Christian Alliance University
- Type: Private
- Affiliations: Christian and Missionary Alliance
- Rector: Joseph Ngoma Nzita
- Faculty: 10
- Students: 60
- Location: Boma, Congo, Bas-Congo, Democratic Republic of the Congo
- Campus: Suburban;
- Campus size: 88 acres (360,000 m^{2})

= Christian Alliance University =

Christian village in the Congo

The Christian Alliance University (Université de l'Alliance Chrétienne) is an Evangelical Christian University located in Boma, Congo. It is affiliated with the Christian and Missionary Alliance.

==History==
With the help of the Christianity and Missionary Alliance in the USA and Canada, the Evangelical Community of the Alliance in Congo launched the Boma Seminary in September 1976.
Three students were part of the first class: Esaron Lelo Mavinga, Dynobert Nlandu Nguala and Justin-Abraham Kumbu-ki-Makaya.

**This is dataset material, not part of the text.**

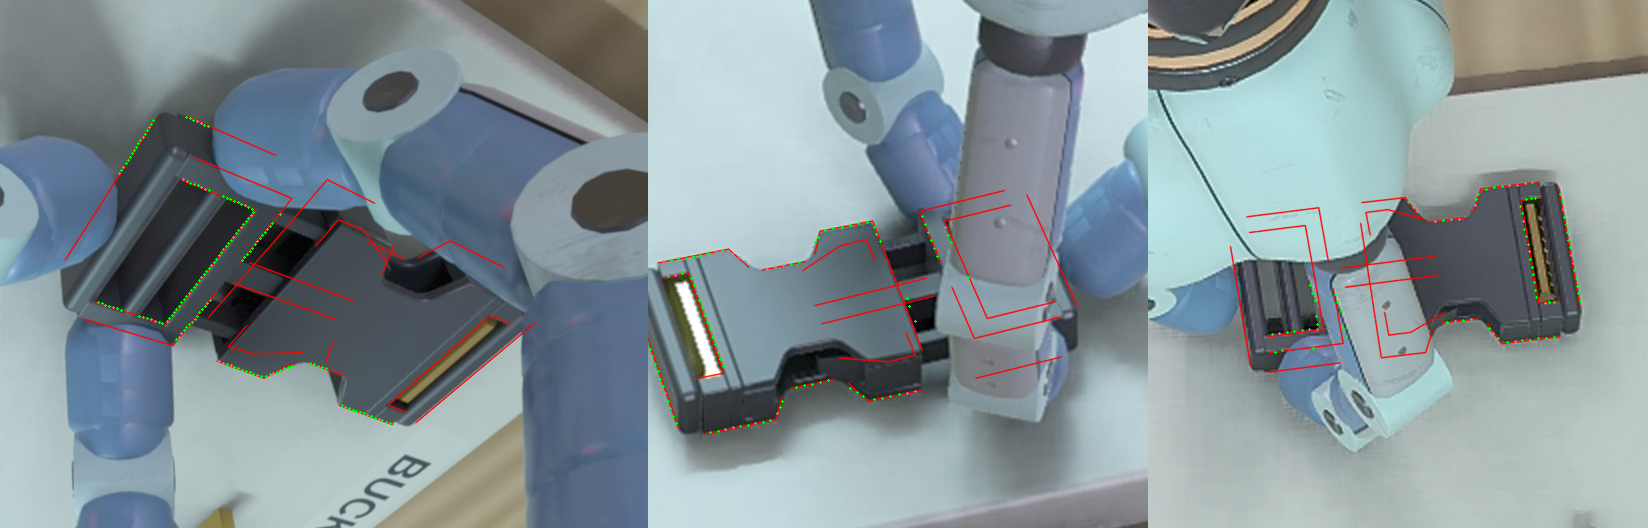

Under the leadership of Dr. Nathalis Songo Vangu, its first African Rector, the seminary underwent a significant growth sprout. As an example, in June 1991, 11 men and women graduated from FACTEB.
Unfortunately, this growth would come to a virtual halt with the turmoil in the Congo during the nineties. In 1992, the seminary changed its status from a seminary to graduate school, offering both undergraduate and graduate degrees. This explains the change in the name of the institution, from Institut Supérieur de Théologie Évangélique de Boma (ISTEB) to Faculté de Théologie Évangélique de Boma (FACTEB).

In 2012, it was renamed Université de l'Alliance au Congo (UAC) with the addition of two new faculties, Management, Information & Communication and Computer Sciences.

In 2015, it was renamed Université de l'Alliance Chrétienne with the addition of two new faculties, Law & Criminal Science and Economics.

==Academics==
FACTEB offers undergraduate degree programs and master's degrees through on-campus study.